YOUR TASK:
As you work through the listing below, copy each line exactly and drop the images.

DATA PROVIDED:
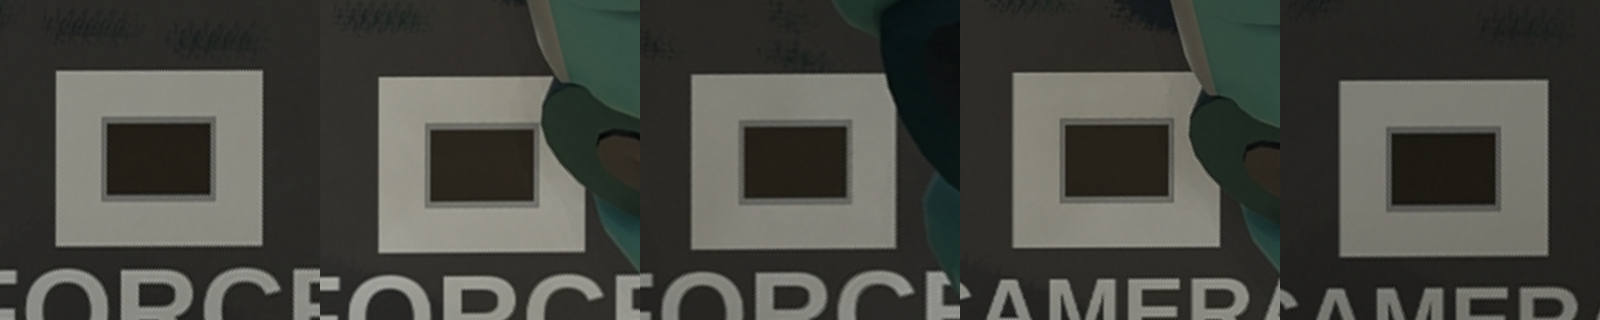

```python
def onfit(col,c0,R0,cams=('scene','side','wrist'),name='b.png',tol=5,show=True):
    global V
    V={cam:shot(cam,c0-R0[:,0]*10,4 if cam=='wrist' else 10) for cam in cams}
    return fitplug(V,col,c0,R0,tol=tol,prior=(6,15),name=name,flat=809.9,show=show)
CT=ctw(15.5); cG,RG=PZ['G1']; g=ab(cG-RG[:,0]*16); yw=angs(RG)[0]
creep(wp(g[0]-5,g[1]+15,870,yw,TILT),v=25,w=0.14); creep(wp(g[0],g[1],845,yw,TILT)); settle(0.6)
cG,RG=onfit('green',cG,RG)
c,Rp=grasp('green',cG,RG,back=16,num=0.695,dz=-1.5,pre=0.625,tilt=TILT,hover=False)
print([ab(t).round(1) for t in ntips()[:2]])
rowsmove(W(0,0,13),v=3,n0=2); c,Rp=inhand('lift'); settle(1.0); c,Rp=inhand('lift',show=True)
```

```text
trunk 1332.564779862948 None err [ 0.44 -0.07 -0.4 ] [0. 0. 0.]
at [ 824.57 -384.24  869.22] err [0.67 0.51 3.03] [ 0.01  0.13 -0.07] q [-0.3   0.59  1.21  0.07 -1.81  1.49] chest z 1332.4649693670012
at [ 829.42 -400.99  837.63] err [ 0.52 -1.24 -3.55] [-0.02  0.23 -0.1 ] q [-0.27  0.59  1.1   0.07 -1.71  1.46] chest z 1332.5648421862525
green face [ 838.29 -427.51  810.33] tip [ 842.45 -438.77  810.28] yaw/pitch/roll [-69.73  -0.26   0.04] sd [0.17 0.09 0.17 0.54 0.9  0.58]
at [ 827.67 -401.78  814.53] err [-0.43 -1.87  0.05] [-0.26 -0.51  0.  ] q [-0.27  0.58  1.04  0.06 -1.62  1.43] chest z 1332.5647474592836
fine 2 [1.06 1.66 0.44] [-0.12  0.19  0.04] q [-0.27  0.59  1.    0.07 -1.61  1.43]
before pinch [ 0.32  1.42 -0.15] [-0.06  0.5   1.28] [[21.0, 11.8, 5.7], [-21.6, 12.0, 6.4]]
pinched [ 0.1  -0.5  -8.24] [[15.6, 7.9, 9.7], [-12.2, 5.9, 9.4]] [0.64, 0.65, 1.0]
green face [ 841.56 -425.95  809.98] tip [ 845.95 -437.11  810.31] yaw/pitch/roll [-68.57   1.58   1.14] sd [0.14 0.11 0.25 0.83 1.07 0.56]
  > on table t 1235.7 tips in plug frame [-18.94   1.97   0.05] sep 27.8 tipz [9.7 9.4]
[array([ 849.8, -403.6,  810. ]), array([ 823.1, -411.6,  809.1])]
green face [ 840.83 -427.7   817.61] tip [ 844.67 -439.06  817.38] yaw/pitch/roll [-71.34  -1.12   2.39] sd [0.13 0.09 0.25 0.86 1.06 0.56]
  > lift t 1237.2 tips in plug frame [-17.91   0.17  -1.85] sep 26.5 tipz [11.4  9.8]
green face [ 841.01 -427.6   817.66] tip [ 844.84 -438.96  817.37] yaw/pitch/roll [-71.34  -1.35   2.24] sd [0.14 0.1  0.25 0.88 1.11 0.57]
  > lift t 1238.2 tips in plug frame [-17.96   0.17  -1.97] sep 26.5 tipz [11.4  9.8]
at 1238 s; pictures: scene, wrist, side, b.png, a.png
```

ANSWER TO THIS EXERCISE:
```python
def onfit(col,c0,R0,cams=('scene','side','wrist'),name='b.png',tol=5,show=True):
    global V
    V={cam:shot(cam,c0-R0[:,0]*10,4 if cam=='wrist' else 10) for cam in cams}
    return fitplug(V,col,c0,R0,tol=tol,prior=(6,15),name=name,flat=809.9,show=show)
CT=ctw(15.5); cG,RG=PZ['G1']; g=ab(cG-RG[:,0]*16); yw=angs(RG)[0]
creep(wp(g[0]-5,g[1]+15,870,yw,TILT),v=25,w=0.14); creep(wp(g[0],g[1],845,yw,TILT)); settle(0.6)
cG,RG=onfit('green',cG,RG)
c,Rp=grasp('green',cG,RG,back=16,num=0.695,dz=-1.5,pre=0.625,tilt=TILT,hover=False)
print([ab(t).round(1) for t in ntips()[:2]])
rowsmove(W(0,0,13),v=3,n0=2); c,Rp=inhand('lift'); settle(1.0); c,Rp=inhand('lift',show=True)
```

```text
trunk 1332.564779862948 None err [ 0.44 -0.07 -0.4 ] [0. 0. 0.]
at [ 824.57 -384.24  869.22] err [0.67 0.51 3.03] [ 0.01  0.13 -0.07] q [-0.3   0.59  1.21  0.07 -1.81  1.49] chest z 1332.4649693670012
at [ 829.42 -400.99  837.63] err [ 0.52 -1.24 -3.55] [-0.02  0.23 -0.1 ] q [-0.27  0.59  1.1   0.07 -1.71  1.46] chest z 1332.5648421862525
green face [ 838.29 -427.51  810.33] tip [ 842.45 -438.77  810.28] yaw/pitch/roll [-69.73  -0.26   0.04] sd [0.17 0.09 0.17 0.54 0.9  0.58]
at [ 827.67 -401.78  814.53] err [-0.43 -1.87  0.05] [-0.26 -0.51  0.  ] q [-0.27  0.58  1.04  0.06 -1.62  1.43] chest z 1332.5647474592836
fine 2 [1.06 1.66 0.44] [-0.12  0.19  0.04] q [-0.27  0.59  1.    0.07 -1.61  1.43]
before pinch [ 0.32  1.42 -0.15] [-0.06  0.5   1.28] [[21.0, 11.8, 5.7], [-21.6, 12.0, 6.4]]
pinched [ 0.1  -0.5  -8.24] [[15.6, 7.9, 9.7], [-12.2, 5.9, 9.4]] [0.64, 0.65, 1.0]
green face [ 841.56 -425.95  809.98] tip [ 845.95 -437.11  810.31] yaw/pitch/roll [-68.57   1.58   1.14] sd [0.14 0.11 0.25 0.83 1.07 0.56]
  > on table t 1235.7 tips in plug frame [-18.94   1.97   0.05] sep 27.8 tipz [9.7 9.4]
[array([ 849.8, -403.6,  810. ]), array([ 823.1, -411.6,  809.1])]
green face [ 840.83 -427.7   817.61] tip [ 844.67 -439.06  817.38] yaw/pitch/roll [-71.34  -1.12   2.39] sd [0.13 0.09 0.25 0.86 1.06 0.56]
  > lift t 1237.2 tips in plug frame [-17.91   0.17  -1.85] sep 26.5 tipz [11.4  9.8]
green face [ 841.01 -427.6   817.66] tip [ 844.84 -438.96  817.37] yaw/pitch/roll [-71.34  -1.35   2.24] sd [0.14 0.1  0.25 0.88 1.11 0.57]
  > lift t 1238.2 tips in plug frame [-17.96   0.17  -1.97] sep 26.5 tipz [11.4  9.8]
at 1238 s; pictures: scene, wrist, side, b.png, a.png
```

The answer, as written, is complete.